Once again, I think people focus on WoW failing because of toxic players, an emphasis on hardcore raiding, and a bad story.
WoW is as toxic as FF just in a different way.
WoW did emphasize on raiding, but they did not only focus on hardcore raiding. Only about 1-2% of players even participated in the games hardest content, there are more FFXIV players that participate in FFXIV's hardest content.
Most WoW players did not know the story or did not care, but it was the icing on the cake that helped lead to it's failure.
The reason WoW failed, started in Cataclysm with a lack of content, expansions that felt incomplete, and a high skill cap. The devs also over simplified most classes after Cataclyms due to complaints that the content was to hard similar to what happened in FFXIV in Stormblood on. Warlords of Dreanor they introduced world completion to be able to fly essentially gating it behind more hours of game play vs simply buying it as in previous expansions. Legion they made a endless grind for artifact power to try and appeal to casual players that want to get on do a couple quests and get off. With each expansion less was added to the game as a whole to add various casual content which never served it's purpose, was implemented poorly, or was simply not fun. Examples of these are the island expeditions and war fronts in BFA and Torghast in Shadow Lands. These are the things that have caused WoW to fail, because with each expansion the game got much worse and the changes were not redacted and more content was not added only content was lost.

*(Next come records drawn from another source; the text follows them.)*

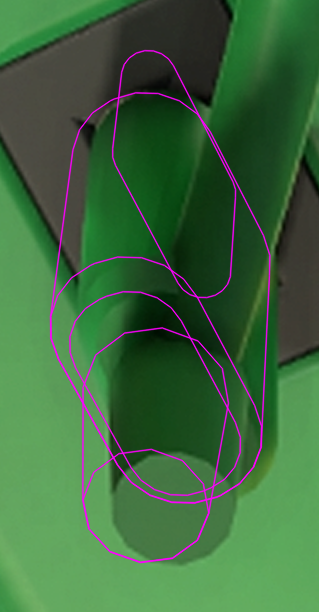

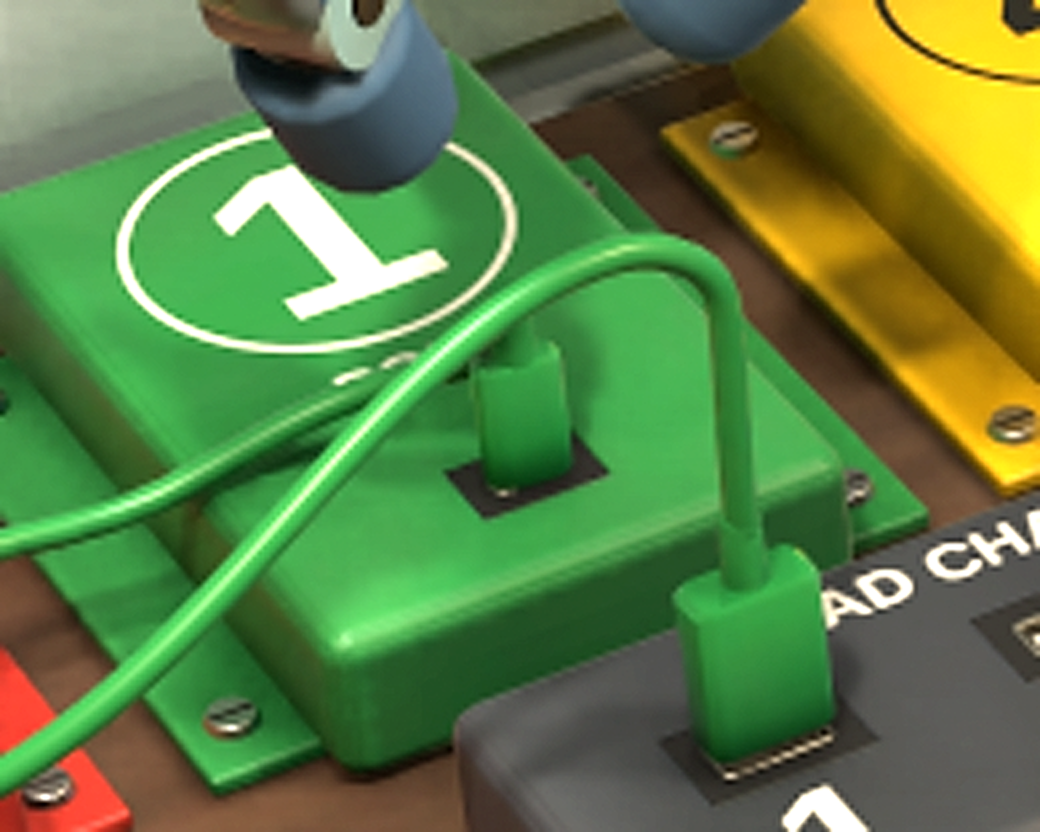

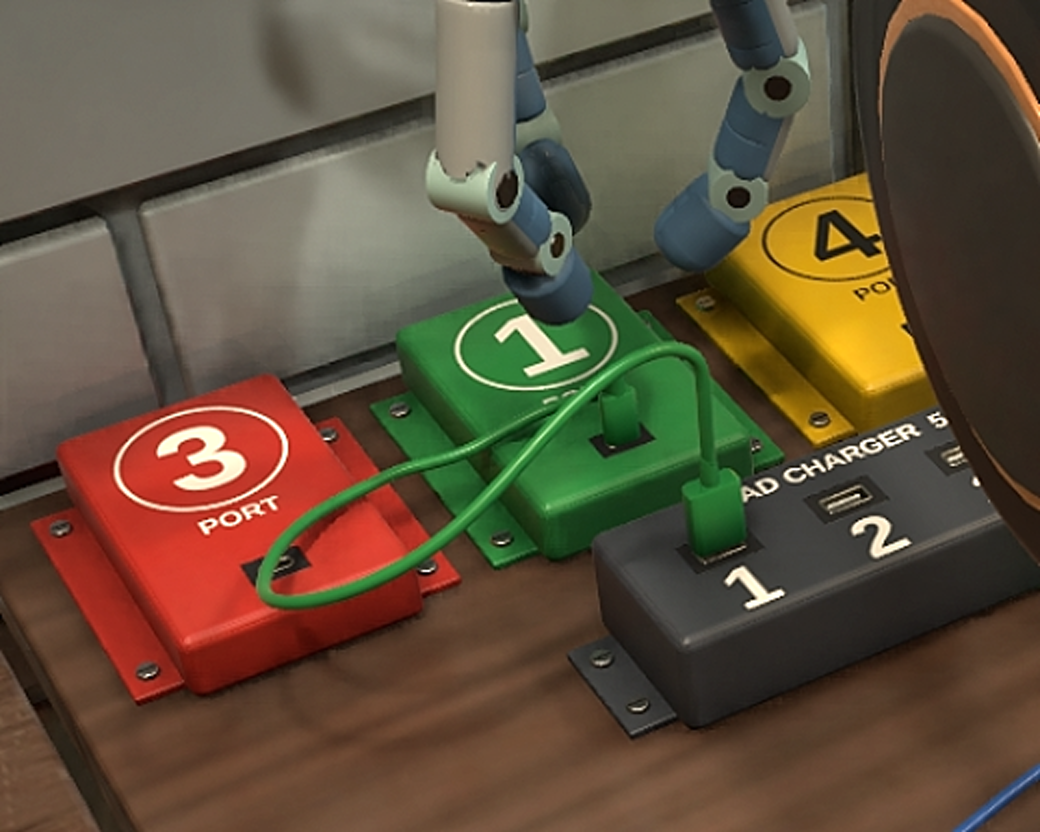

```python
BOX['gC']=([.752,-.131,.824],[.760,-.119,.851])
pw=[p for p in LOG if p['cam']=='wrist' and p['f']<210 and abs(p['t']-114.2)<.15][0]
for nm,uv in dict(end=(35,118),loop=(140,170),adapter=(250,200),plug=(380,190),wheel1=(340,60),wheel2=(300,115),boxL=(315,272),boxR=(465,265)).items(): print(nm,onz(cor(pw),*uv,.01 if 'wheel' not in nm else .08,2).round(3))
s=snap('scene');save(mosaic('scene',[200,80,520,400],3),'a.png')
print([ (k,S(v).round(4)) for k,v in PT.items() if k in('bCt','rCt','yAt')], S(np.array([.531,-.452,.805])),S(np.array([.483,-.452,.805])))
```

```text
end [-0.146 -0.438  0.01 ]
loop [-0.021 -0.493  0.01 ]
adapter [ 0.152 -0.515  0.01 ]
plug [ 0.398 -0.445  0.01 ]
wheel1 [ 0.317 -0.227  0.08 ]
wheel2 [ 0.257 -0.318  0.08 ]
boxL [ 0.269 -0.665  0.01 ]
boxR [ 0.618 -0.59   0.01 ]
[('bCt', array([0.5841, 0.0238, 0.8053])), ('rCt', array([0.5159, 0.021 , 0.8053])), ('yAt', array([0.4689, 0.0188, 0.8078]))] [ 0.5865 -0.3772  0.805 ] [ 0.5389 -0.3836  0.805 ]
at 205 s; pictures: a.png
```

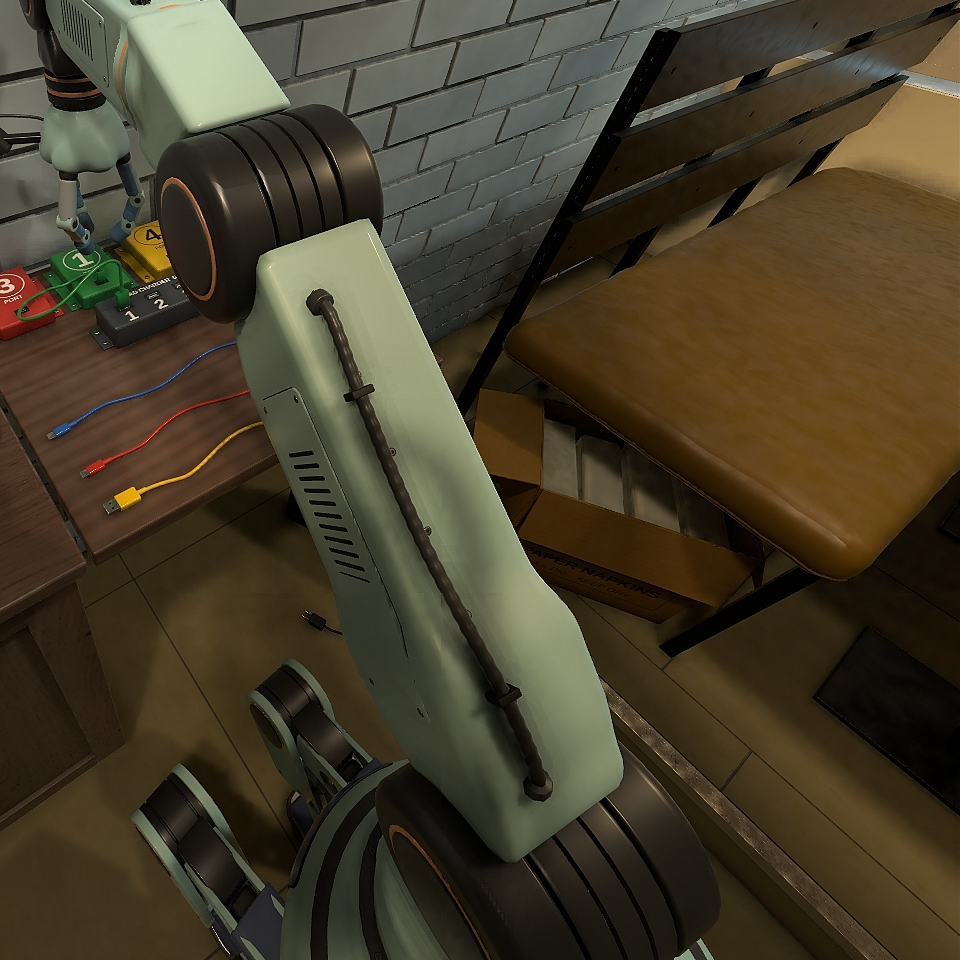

A large majority of WoW players will say that Vanilla through Wraith of the Lich King was WoW's prime. The reasons for this was Vanilla WoW was essentially the first MMO of it's kind with a much more simplified gameplay and less punishing mechanics when compared to older MMO's like Everquest and FFXI. Burning Crusade expanded the classes, began really balancing the various specs allowing many more specs to be viable, and expanding the crafting system to the best state in WoWs existence. Wraith of the Lich King introduced a slew of catch up mechanics, made most specs viable, and began to start introducing a plot to the WoW expansions which was not seen to this level in the previous expansions.
That being said, FFXIV is going through a similar process which will lead to its failure. FFXIV has always worked fairly well with all classes being viable for raids, even in ARR. Some were typically sought after more like bards, and ninja's due to there TP regen and party DPS buffs. HW was where all classes were very well viable, and in different fights certain classes provided more utility than others. For example a monk or dark knight providing an int down debuff which would help players survive magic damage based bosses. After HW, the classes got over simplified due to the raid scene getting close to dying due to Alexanders difficulty. Stormblood broke the plot into multiple ares which felt incomplete, and also began removing content in place of other content. Shadowbringers FFXIV stepped up with the plot, but the classes became even more simplified and the content even less. Now we are at Endwalker, were some classes press only a couple buttons for there rotation, we are told we are getting even less content in place of other new content, and the game is trying to appeal to another demographic of single player RPG game fans. If you really pay attention this is a similar cycle WoW has gone through, class simplification, content being cut for "other content", and trying to appeal the game to a wider audience by adding unnecessary systems to appeal to this audience while other aspects of the game began to falter. I will be eager to see what is done in 7.0 but I have low expectations, and assume it will likely be my last expansion if things do not change.